I wonder why. It's documented [1] but seems strange to me. It enforces that errgroup is single-use (rather than cyclical), but I might do that by outright panicking if Go is called after Wait returns. Goroutines in the group might launch others in the group, but presumably not after they've finished, so I'd expect after Wait returns that there are no more calls to Go. Unless folks are passing the group to existing goroutines and then those launch more tasks in the group? That seems like an undesirable pattern.
[1] though not on Wait, just on WithContext: https://pkg.go.dev/golang.org/x/sync/errgroup#WithContext
Why those other go routines would spawn processes that they don't clean up otherwise? They probably shouldn't, but canceling the context should always be safe, and is more likely to safely handle what otherwise would be a bug, than it is to cause a bug.
They gave an example of a bug it caused, and I haven't seen any examples of bugs it would have prevented, so I'm not sure I agree.
Suppose that you spawn a Goroutine for handling an HTTP request from client A. While the request is being processed (e.g. calling DB, external services, etc.), client A drops the TCP connection. With contexts we can notify the handler to cancel any ongoing/pending task. Otherwise, the handler will be still running the remaining tasks, hence wasting resources.
Note that if we pass a context to a function, it entirely depends on the function as to when or whether it will cancel its tasks. It's a cooperative multitasking after all.

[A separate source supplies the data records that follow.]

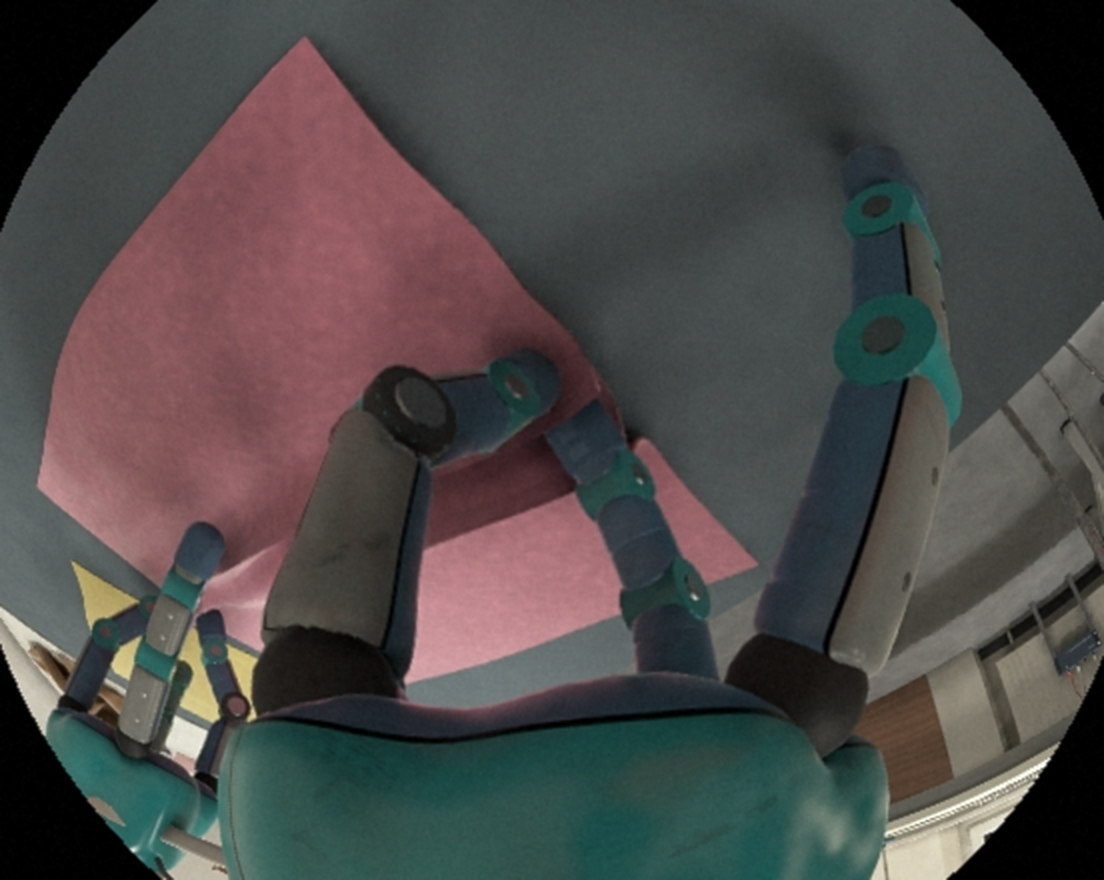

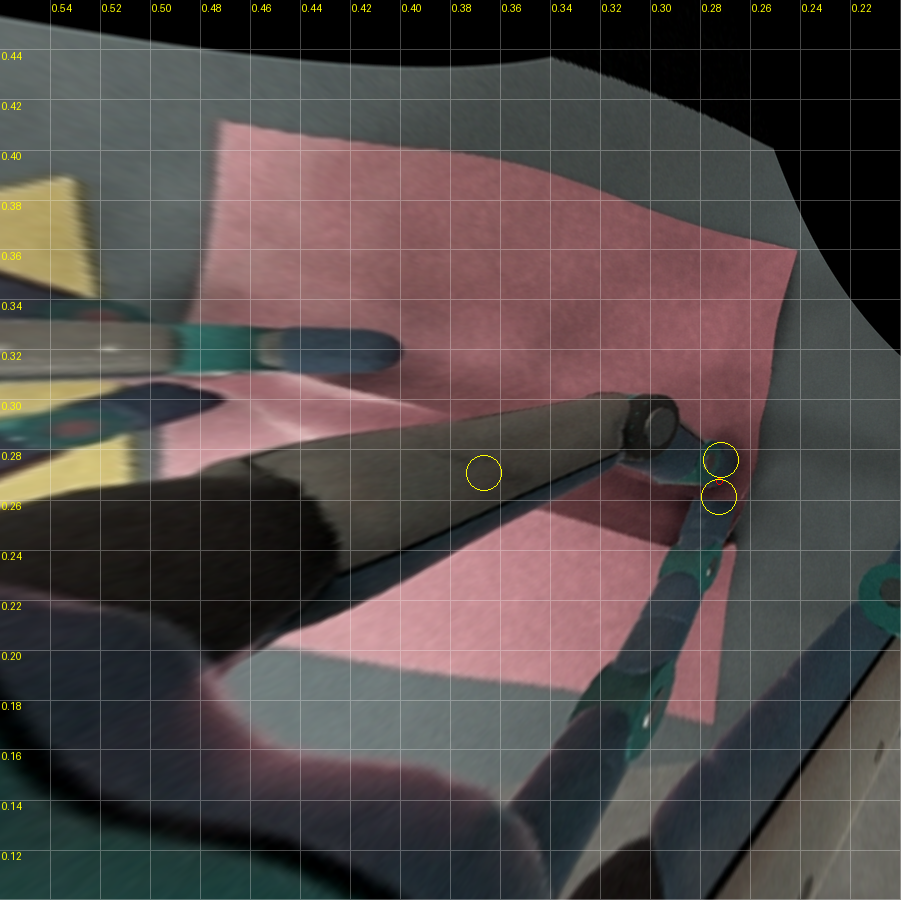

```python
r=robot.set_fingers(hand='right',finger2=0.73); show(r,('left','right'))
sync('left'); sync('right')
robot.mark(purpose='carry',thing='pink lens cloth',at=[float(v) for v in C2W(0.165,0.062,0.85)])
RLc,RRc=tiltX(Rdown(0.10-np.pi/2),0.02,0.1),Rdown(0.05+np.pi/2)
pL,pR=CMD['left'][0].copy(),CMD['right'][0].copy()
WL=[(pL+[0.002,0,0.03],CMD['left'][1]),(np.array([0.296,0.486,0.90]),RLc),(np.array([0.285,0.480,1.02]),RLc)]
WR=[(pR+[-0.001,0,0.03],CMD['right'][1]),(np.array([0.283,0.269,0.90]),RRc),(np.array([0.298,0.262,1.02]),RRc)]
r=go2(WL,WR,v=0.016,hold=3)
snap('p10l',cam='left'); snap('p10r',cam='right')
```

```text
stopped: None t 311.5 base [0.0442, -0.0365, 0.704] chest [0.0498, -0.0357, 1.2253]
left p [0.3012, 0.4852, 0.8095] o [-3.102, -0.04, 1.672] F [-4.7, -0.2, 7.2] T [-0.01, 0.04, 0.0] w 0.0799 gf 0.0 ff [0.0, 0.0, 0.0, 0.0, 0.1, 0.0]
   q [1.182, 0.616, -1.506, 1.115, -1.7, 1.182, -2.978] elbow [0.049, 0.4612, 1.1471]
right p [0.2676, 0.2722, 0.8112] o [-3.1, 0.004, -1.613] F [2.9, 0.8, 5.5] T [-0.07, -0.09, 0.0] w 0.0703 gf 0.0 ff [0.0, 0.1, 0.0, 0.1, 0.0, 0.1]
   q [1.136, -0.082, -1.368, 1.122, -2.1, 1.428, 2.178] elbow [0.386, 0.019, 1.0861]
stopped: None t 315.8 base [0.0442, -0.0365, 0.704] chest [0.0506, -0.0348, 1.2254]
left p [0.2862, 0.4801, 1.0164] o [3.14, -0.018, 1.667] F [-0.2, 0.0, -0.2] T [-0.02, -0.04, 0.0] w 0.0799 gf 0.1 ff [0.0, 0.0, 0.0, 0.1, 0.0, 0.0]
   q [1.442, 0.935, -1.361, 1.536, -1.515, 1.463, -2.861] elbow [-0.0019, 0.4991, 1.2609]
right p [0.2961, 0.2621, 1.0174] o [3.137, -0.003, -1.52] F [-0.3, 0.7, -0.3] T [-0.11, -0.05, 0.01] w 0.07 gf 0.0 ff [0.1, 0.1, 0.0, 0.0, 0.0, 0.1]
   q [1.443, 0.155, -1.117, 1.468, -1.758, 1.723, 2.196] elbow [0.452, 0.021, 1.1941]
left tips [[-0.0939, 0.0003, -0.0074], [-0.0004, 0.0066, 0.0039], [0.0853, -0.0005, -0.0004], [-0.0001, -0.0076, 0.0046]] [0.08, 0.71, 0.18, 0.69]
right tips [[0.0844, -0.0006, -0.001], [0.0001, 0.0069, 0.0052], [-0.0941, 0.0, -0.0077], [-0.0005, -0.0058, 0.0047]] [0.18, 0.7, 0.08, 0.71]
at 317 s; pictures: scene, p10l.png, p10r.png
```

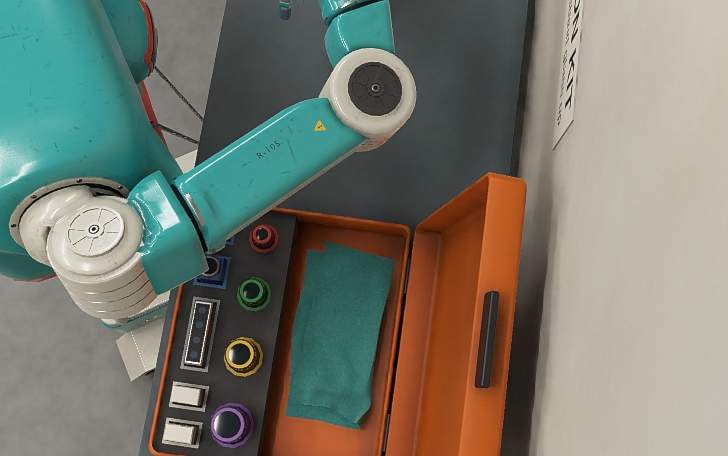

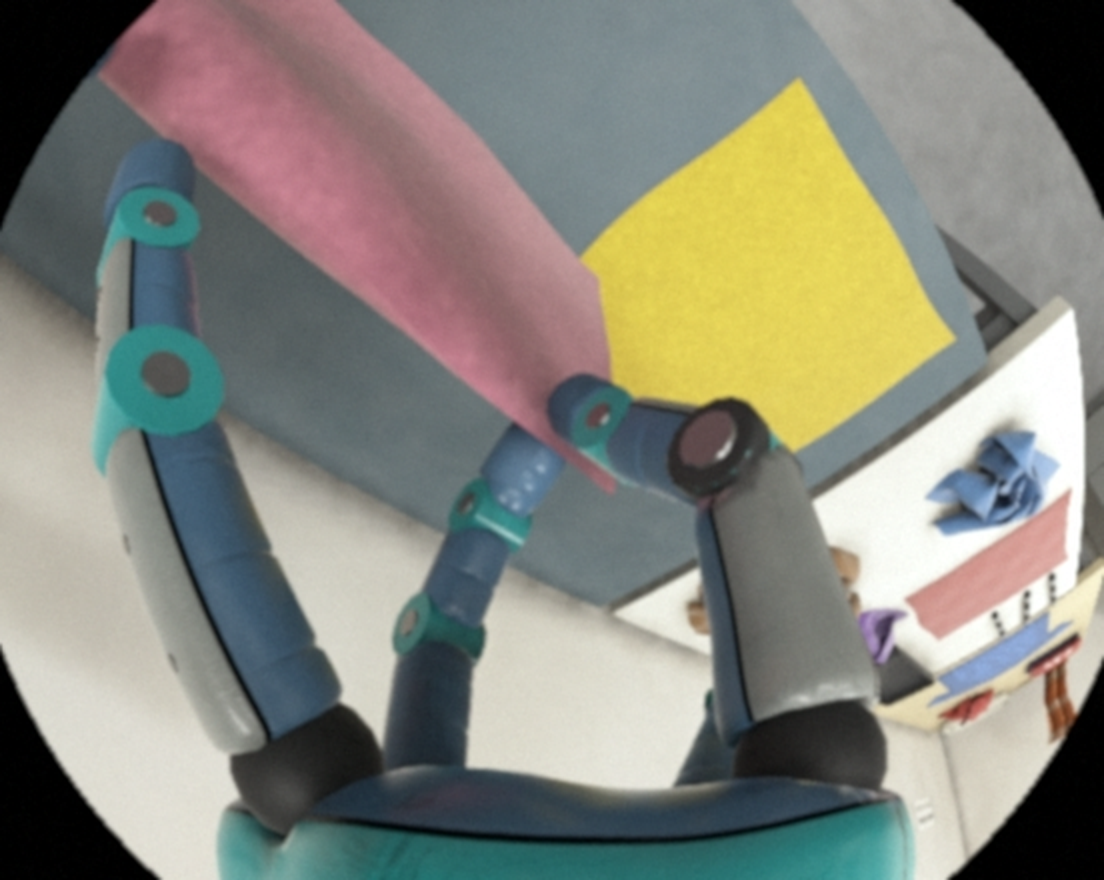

In Rust, it's easy to cancel a future: Just drop it. It's not that the Rust's approach is perfect. Rust has the opposite problem: Since a future can be dropped anytime (in any await point), dropping a future in the middle of an execution might lead to an inconsistent state, if the future isn't properly implemented.
It can be any blocking API, not just IO, for example you can acquire semaphore.Weighted in a cancellable way. The API has to be designed to support context cancellation, and most of the standard library is.
Important parts of the standard library are not designed for contexts. Let's say I want to write data to a file and then cancel that. How do I do that? `os.File.Write`, `io.Copy`, `ioutil.WriteFile`... none of these let me cancel a write.
The `io.Writer` interface not supporting contexts also means things like the compress and archive stdlib packages don't support contexts, among several others.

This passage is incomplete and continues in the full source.